The first wasn't that much of a surprise to me. I didn't see it coming, but when it came I wasn't terribly surprised and I recognized the reasons for it.

The second is exciting, but it's also confusing. The needs and expectations that I see are completely different from what the people directing my effort seem to see, and I don't know if I'm misunderstanding or if they're not seeing the same thing I am. It'll take a conversation, a clarification, and all will be right with the world. It's just that unsettling feeling of being adrift on a raft that's tipping around while I try to balance, to find that sweet middle spot.

Then there's the writing.

I get bored easily. When I spend too much time doing the same thing I get really bored, so when I spend a lot of time on one story or book it gets stale and I don't want to do it anymore. At least for a time.

That doesn't mean I won't finish it (and I don't believe anything a writer creates is ever really finished). It just means that once I start editing I'm never satisfied. Even when I think I am satisfied, that it's as good as it's going to get and I put it on the shelf, my mind will still riffle the pages and think, 'what if I do that?'

That's where I am with 'Laurentina's Lessons'. I've already decided to change the title, after the book was "finished". Now I'm thinking of eliminating the first chapter and capturing that detail later in the story. But that creates problems of its own.

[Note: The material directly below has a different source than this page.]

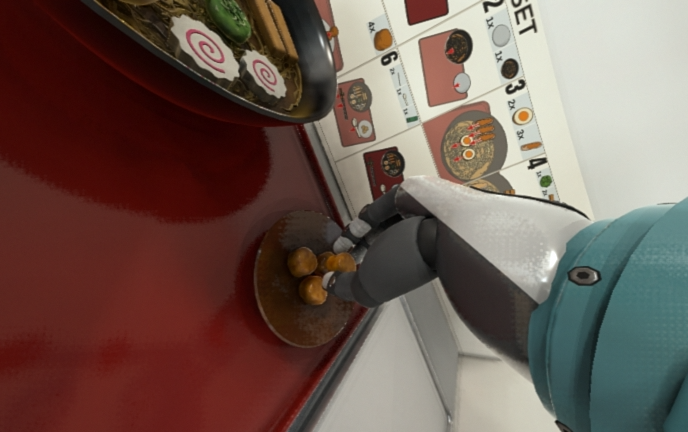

If I do change it, I'm the one who will notice. No one else will care.

If I don't change it, no one else will care but it will still (probably) bother me.

Is it crucial? No! Not at all. So why am I thinking of changing it? Because I can, mostly, but also because while it sets the story up, introduces the characters, their place and relative situations, it doesn't really do anything to get the story started.

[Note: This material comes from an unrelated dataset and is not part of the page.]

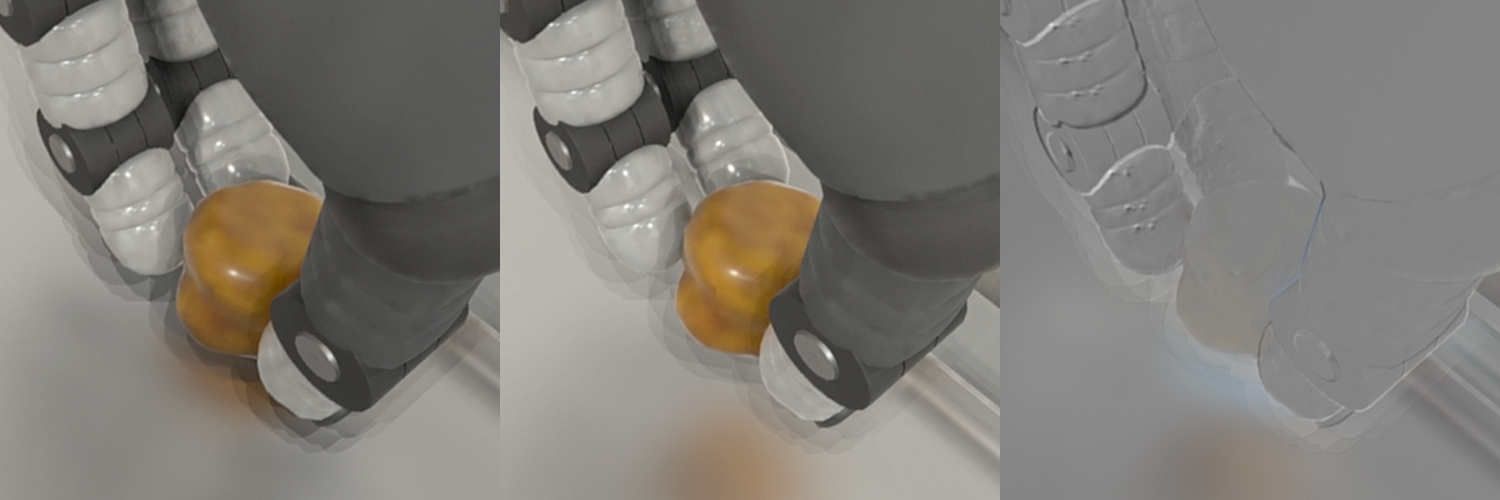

I'm also a little concerned about the length. The first book that I wrote was, literally, nearly one million words. Not individual characters in the text. I am speaking of individual words.

I have learned, since then, the beauty of brevity. How to separate wheat - the important stuff in the tale - from chaff - the stuff that can be blown away with no one else noticing. I have also learned to balance my inherent wordiness with pithiness to relate my stories in fewer and better chosen words.

'Laurentina's Lessons' is about 62,000 words - about 13,000 words shorter than it 'should' be by the measuring sticks I've found relating to 'ideal' book lengths.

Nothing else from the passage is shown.